Ahn KT , Lee JH , Kim DH , Kim J , Ahn MS , Park JH , Park HS , Kim EM , Jang WI , Kim MS , Jung IS , Kim KS , Choi SW , Jeong JO , Seong IW .
Division of Cardiology, Department of Internal Medicine, Chungnam National University School of Medicine, Daejeon, Korea.
Department of Neurology, Chungnam National University School of Medicine, Daejeon, Korea.
Department of Surgery, Chungnam National University School of Medicine, Daejeon, Korea.

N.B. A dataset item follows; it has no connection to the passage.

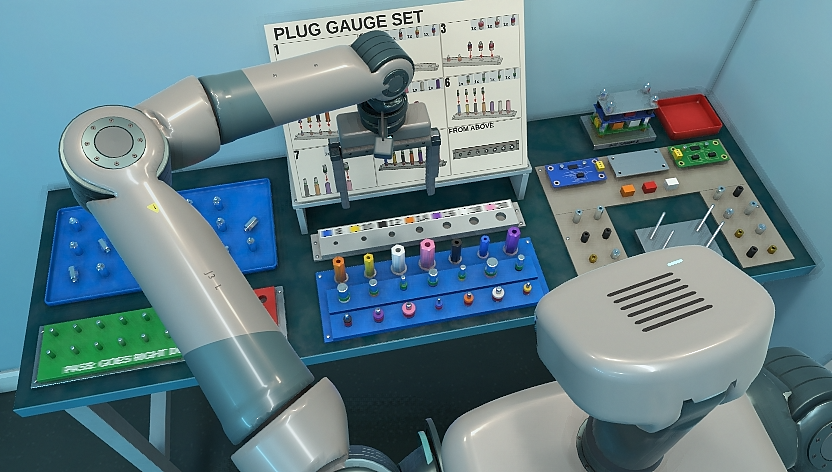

BACKGROUND AND OBJECTIVES: Distal filter devices (DFDs) are known to reduce the occurrence of embolic events by capturing embolic debris and thereby preventing intracranial embolization during carotid artery stenting (CAS). However, there are few reports addressing DFD use in CAS procedures. Therefore, we evaluated the technical feasibility and clinical outcomes associated with DFD use in all CAS procedures. SUBJECTS AND METHODS: Between June 2004 and June 2008, all CAS procedures performed at our center were completed with DFD protection. We recorded periprocedural data and watched for new neurologic abnormalities for 24 hours after the procedure. One-month clinical outcomes were also evaluated. RESULTS: A total of 100 carotid lesions in 94 patients (age 68+/-8 years; 79 men) were treated with percutaneous stenting using DFDs (FilterWire EZ(TM), Boston Scientific Co, US). DFD application was successful in all procedures. Periprocedural strokes occurred in five procedures (one major, one minor, and three transient ischemic attacks). The one-month rates of stroke and death were 6% and 2%, respectively. Difficult filter placement occurred in two procedures due to tight stenosis and severe common carotid artery (CCA)-to-internal carotid artery (ICA) angulation. Difficult stent delivery occurred in three instances: one due to severe lesion calcification and two due to proximal tortuosity. The retriever failed to acquire the filter in nine procedures. Four of nine retrieval difficulties were related to severe CCA-ICA angulation. CONCLUSION: DFD use was successful in all CAS procedures, was relatively safe, and had few periprocedural complications.